Persistently High Interest Rates Dampen Investment Sentiment

12 July 2023

  • High interest rates cause a decline in Hong Kong's property market investment volume.
  • Non-residential investment transaction volume falls by 37.5% from Q1 to Q2.
  • End user demand dominates the office market, while hotel and retail investment markets remain muted.
  • Savills predicts a 5% decrease in Grade A office prices, but a 0% to 5% increase in prime street shop prices.
  • Niche segments like elderly homes, student housing and co-living products may offer stable incomes.

High interest rates impact property investment sentiment
High interest rates, with the 3-month HIBOR surging over 5% in mid-June, are considered one of the main reasons for the sluggish property investment sentiment. Additionally, the rapid increase in interest rates, which rose by 5 percentage points within 12 months, has caught many veteran investors off guard.

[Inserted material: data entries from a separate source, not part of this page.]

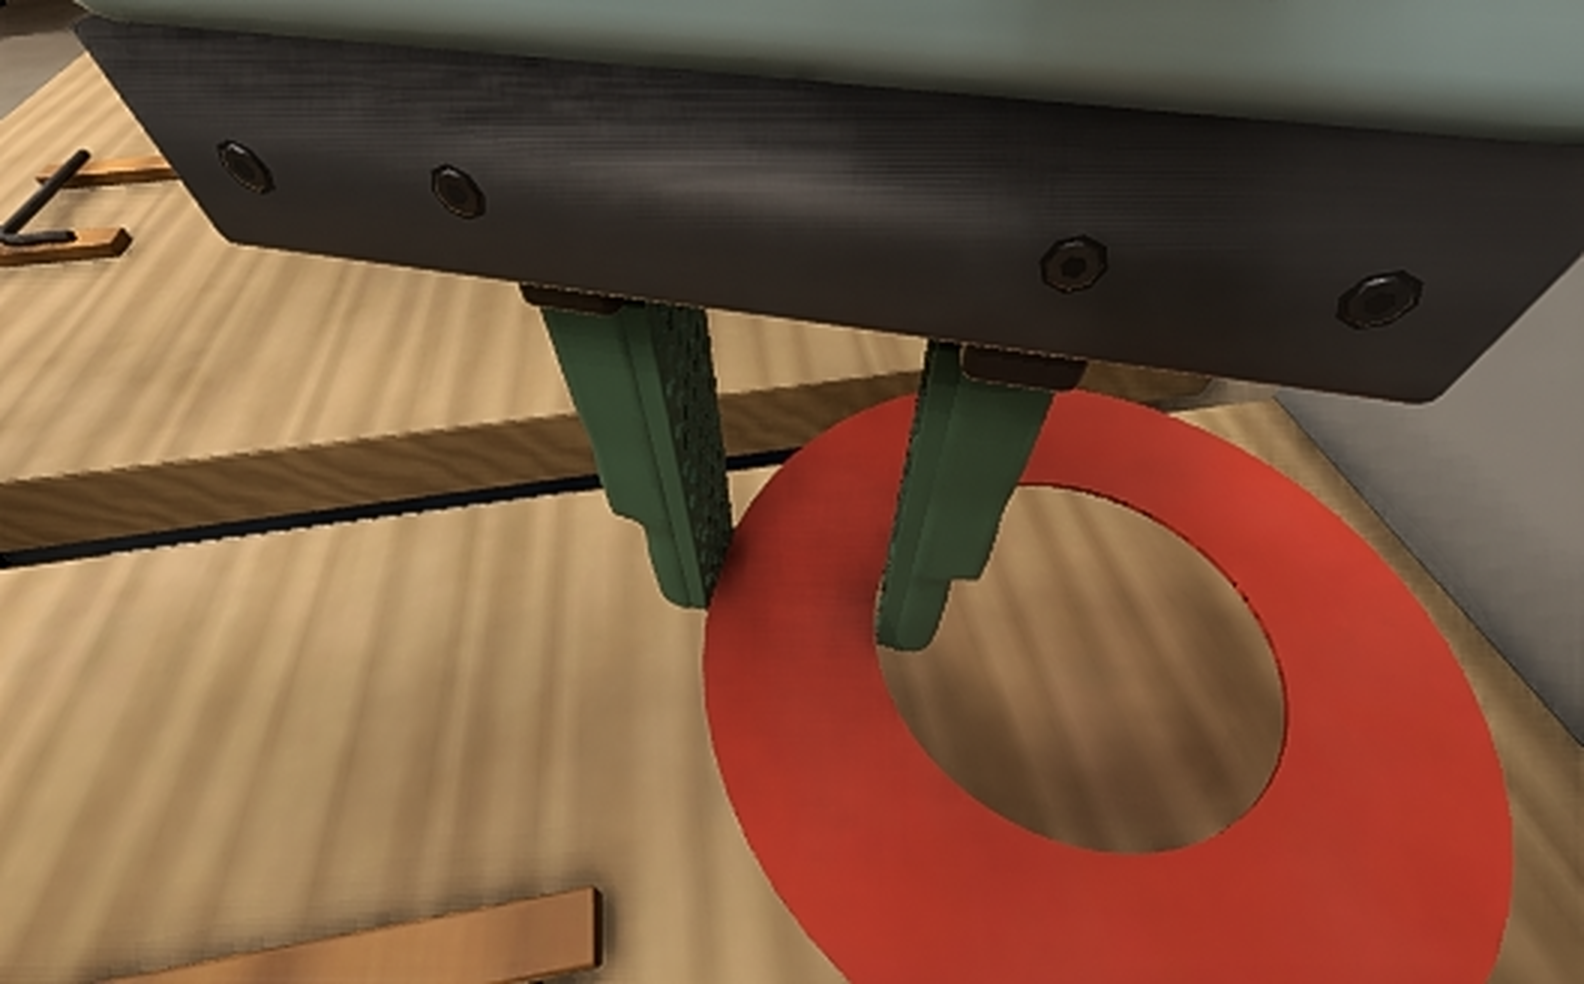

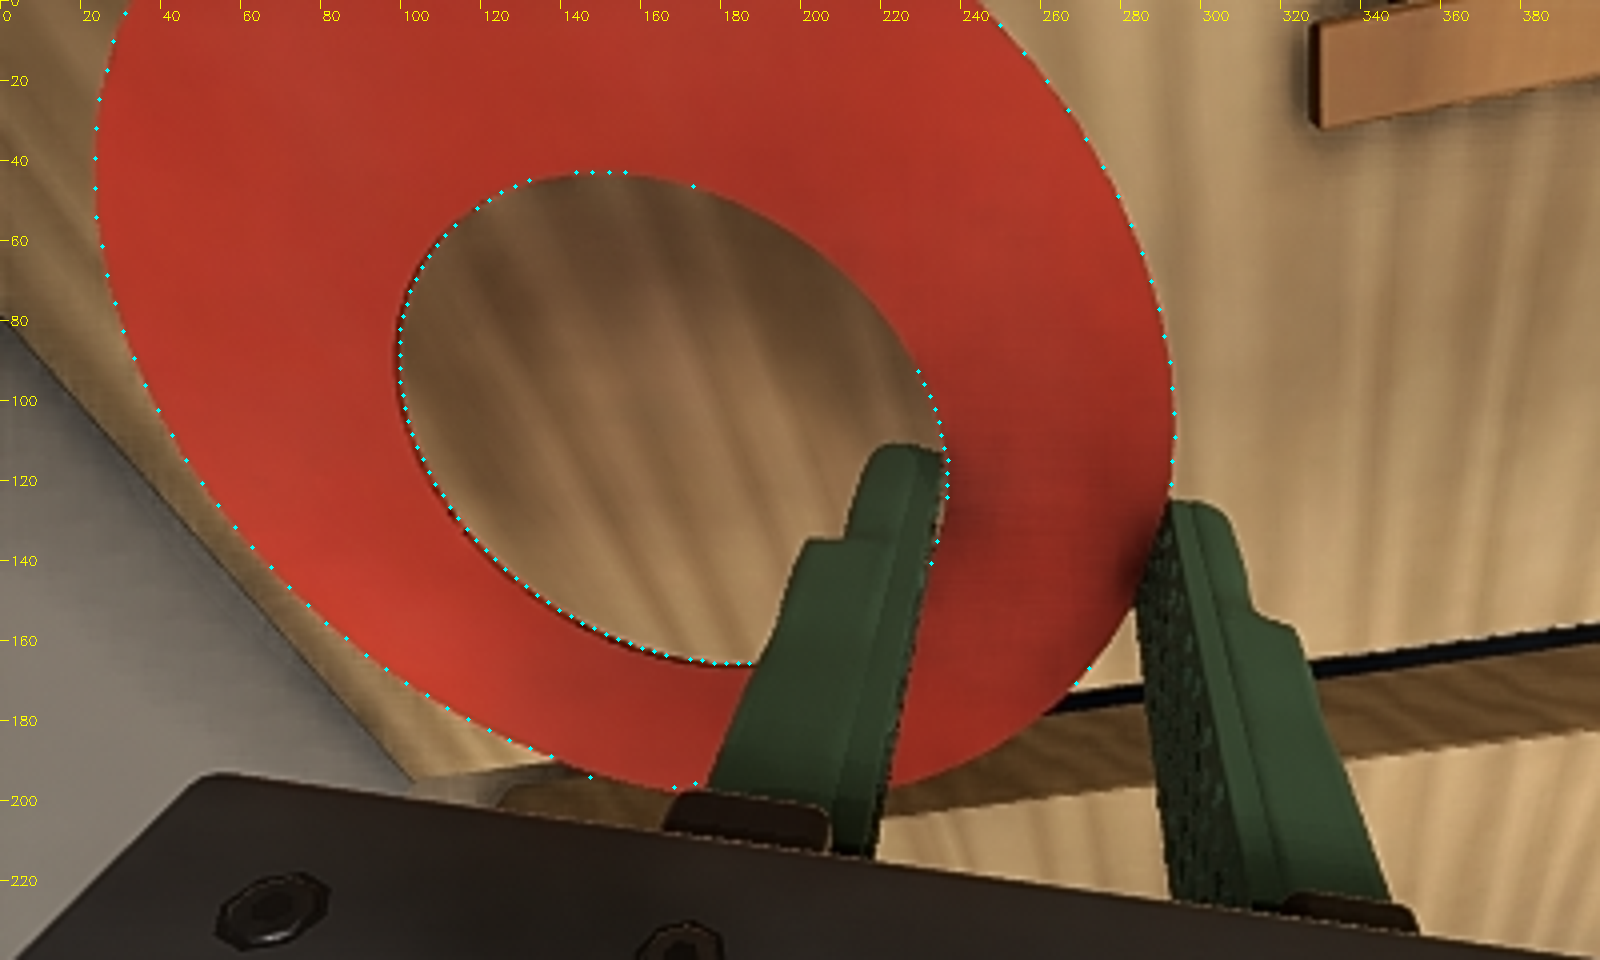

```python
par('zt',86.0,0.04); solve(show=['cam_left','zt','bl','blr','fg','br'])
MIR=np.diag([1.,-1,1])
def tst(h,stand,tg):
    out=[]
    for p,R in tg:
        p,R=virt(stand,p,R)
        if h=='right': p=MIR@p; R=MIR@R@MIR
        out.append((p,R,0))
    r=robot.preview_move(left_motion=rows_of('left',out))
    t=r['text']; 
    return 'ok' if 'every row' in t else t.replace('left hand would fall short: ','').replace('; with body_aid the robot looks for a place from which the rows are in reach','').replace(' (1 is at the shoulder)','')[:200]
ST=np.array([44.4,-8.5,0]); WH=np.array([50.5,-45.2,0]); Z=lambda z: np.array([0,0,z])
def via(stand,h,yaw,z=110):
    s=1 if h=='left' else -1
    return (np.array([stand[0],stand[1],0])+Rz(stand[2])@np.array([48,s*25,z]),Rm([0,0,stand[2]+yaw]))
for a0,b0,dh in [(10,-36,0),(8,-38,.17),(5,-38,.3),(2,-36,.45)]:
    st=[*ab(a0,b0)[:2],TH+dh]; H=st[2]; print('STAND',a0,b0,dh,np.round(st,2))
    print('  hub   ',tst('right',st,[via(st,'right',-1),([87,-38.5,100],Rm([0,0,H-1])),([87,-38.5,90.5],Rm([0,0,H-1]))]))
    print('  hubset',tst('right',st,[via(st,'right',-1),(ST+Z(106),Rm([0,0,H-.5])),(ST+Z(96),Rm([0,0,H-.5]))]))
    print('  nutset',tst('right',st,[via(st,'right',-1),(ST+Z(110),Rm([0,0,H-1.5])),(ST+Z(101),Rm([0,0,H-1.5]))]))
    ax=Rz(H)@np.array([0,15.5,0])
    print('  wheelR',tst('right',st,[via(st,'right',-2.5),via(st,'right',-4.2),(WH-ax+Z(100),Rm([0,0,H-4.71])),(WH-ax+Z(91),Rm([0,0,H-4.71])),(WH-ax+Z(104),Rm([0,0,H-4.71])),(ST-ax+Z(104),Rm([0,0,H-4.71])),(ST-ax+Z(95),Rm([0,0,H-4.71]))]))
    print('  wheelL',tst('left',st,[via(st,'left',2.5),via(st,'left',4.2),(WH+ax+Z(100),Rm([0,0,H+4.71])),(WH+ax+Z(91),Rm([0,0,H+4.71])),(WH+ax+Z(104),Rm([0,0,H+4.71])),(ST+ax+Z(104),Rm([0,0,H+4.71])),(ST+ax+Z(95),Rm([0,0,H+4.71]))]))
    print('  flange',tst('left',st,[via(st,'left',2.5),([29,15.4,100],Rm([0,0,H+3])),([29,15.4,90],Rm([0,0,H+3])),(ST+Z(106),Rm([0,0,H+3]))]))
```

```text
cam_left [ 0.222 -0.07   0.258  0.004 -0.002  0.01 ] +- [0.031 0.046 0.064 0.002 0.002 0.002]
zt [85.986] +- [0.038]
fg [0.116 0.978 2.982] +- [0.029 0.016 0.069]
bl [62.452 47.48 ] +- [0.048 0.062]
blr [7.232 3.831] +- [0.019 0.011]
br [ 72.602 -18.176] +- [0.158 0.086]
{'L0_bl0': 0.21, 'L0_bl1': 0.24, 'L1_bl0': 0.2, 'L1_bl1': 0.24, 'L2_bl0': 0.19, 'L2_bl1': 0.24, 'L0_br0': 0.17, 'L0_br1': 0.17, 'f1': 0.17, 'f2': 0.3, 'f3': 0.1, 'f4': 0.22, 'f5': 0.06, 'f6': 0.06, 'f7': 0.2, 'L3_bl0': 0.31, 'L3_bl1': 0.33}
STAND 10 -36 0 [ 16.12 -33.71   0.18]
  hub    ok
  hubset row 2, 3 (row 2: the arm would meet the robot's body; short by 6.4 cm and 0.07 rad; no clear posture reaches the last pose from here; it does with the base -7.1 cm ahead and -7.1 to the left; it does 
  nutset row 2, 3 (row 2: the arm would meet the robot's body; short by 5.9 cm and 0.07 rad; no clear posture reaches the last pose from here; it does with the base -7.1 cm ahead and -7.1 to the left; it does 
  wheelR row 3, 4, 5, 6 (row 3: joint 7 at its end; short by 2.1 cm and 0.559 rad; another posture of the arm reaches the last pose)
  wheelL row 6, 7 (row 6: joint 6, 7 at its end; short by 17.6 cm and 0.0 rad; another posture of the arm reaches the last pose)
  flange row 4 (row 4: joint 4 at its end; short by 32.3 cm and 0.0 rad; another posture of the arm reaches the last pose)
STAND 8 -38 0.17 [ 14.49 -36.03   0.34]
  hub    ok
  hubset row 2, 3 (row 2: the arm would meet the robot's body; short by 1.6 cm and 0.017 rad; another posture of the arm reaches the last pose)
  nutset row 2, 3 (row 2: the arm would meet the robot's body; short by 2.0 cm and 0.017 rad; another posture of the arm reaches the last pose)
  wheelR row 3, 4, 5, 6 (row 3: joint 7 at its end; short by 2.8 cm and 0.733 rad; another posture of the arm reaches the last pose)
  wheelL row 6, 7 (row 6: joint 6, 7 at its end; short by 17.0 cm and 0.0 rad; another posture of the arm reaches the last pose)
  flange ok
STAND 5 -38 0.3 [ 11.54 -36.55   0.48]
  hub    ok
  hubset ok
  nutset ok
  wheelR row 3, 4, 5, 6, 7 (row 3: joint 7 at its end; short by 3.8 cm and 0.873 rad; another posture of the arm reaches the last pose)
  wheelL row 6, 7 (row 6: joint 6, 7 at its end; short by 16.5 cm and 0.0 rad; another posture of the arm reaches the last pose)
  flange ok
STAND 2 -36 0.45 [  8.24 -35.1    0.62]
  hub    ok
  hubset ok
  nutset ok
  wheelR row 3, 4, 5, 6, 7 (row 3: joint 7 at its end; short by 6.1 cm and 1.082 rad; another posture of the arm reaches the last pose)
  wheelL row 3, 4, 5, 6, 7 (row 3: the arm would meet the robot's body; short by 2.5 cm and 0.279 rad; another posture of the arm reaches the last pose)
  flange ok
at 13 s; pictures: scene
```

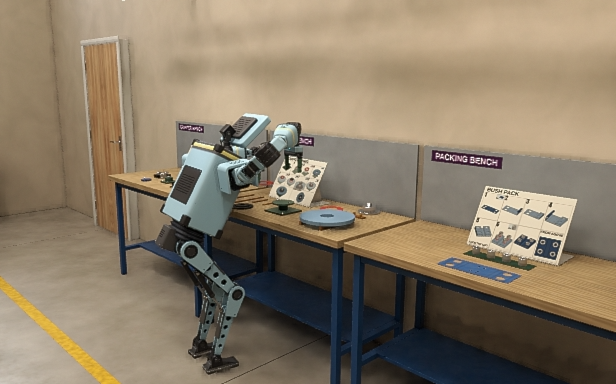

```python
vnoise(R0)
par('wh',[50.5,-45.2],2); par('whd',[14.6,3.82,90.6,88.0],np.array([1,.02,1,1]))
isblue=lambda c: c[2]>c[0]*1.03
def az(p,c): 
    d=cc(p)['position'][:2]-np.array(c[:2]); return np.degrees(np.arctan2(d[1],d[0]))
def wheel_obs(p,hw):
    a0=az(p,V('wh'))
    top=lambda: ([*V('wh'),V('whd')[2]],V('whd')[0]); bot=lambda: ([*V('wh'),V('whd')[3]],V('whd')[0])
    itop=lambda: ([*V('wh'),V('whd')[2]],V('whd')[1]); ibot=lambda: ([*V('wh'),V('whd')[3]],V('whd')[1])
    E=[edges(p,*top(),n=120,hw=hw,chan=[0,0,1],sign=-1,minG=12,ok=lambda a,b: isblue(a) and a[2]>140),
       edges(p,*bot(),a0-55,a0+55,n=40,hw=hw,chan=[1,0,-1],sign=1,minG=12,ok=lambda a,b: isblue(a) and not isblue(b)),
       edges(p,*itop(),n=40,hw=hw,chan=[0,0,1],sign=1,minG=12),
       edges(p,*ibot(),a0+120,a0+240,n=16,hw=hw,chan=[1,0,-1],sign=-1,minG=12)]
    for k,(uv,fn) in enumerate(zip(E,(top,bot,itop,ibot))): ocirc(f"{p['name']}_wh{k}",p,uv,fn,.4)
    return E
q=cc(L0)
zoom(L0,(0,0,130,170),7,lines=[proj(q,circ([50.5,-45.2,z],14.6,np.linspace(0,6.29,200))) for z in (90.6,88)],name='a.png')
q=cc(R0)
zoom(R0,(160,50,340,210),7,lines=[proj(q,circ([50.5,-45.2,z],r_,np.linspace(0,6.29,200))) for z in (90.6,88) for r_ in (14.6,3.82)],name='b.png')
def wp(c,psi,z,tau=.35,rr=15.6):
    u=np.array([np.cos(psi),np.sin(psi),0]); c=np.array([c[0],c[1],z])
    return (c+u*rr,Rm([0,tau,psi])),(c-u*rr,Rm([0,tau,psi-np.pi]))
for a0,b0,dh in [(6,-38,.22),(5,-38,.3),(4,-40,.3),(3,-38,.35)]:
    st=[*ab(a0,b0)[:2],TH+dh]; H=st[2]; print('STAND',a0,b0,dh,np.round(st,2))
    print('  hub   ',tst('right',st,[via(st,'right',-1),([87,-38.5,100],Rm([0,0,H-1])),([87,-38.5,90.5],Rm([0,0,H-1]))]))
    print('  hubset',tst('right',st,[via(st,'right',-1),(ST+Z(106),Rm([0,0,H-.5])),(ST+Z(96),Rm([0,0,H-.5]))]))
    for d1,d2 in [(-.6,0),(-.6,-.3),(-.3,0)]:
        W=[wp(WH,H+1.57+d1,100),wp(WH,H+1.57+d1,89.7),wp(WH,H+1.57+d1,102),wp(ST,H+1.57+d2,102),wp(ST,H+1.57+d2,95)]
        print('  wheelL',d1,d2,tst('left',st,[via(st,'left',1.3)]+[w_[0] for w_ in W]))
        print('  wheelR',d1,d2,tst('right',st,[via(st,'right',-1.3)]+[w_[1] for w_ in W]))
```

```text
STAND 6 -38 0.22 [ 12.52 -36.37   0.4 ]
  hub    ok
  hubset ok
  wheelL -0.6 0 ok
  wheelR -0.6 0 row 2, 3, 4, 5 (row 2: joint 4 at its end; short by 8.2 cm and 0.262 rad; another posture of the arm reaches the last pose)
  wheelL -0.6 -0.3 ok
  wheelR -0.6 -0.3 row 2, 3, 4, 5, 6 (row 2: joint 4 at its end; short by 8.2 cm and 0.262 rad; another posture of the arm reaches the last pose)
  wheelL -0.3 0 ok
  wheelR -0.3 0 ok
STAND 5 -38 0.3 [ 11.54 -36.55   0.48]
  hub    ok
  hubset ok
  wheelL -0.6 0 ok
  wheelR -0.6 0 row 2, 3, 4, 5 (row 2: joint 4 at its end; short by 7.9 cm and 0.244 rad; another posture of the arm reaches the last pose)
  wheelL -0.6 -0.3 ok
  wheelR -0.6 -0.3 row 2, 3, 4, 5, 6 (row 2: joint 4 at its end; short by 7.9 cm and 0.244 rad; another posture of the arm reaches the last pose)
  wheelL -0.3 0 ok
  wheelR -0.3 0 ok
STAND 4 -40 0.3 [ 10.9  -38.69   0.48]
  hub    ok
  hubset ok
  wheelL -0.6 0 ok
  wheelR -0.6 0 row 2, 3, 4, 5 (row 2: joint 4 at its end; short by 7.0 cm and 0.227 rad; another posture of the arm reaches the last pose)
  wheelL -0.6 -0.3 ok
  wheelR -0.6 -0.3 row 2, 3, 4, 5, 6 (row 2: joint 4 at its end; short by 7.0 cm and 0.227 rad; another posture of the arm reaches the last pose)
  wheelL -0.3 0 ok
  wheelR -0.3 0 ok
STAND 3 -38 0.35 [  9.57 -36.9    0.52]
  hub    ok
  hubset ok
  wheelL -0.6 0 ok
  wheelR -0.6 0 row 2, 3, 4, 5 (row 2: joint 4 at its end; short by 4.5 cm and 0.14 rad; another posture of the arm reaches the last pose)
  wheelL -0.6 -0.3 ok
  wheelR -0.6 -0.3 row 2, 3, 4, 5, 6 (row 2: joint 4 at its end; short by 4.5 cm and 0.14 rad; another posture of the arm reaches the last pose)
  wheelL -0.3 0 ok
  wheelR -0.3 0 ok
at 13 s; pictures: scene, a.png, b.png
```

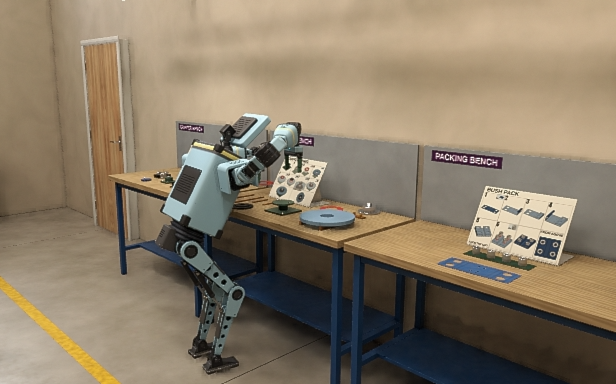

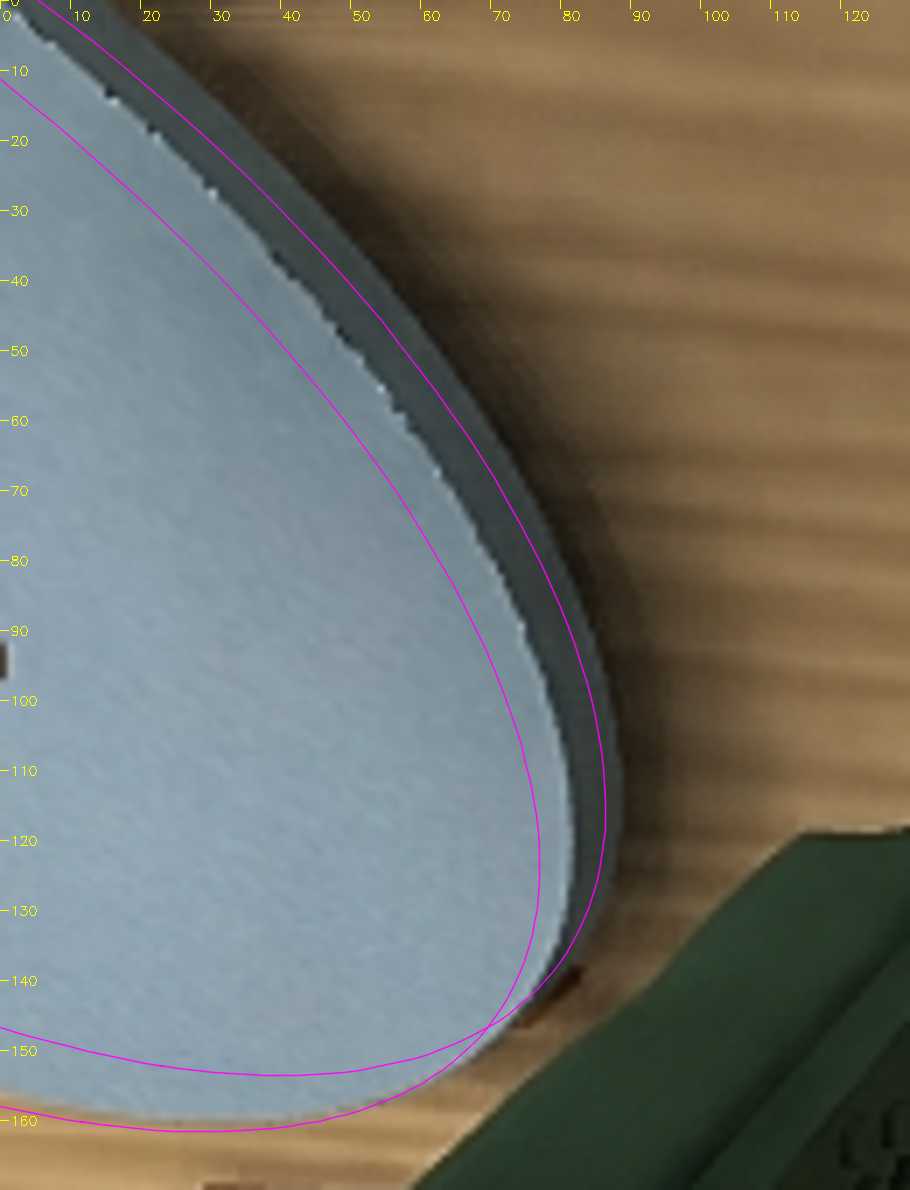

The last two rate hikes (from 2004 to 2006 and from 2016 to 2018) saw interest rates increase by 4 and 2 percentage points respectively over a 2-year time span, thus having a much milder impact on market sentiment then.

Decline in non-residential investment transaction value
The real interest rate, represented by the 3-month HIBOR minus inflation, has had a significant negative impact on asset pricing during recent property cycles. This is illustrated by its strong correlation of -0.63 with Grade A office prices from 1997 to 2023. As the real interest rate turned positive in the past 12 months, asset prices came under increasing downward pressure, compounded by poor economic performance and fragile investment confidence. As a result, the value of non-residential investment transactions fell sharply, dropping by 37.5% from HK$12.0 billion in Q1 to HK$7.5 billion in Q2. Major transactions, such as en-bloc deals or those involving over 30% ownership, saw a decline in volume from HK$7.0 billion in Q1 to HK$0.6 billion in Q2.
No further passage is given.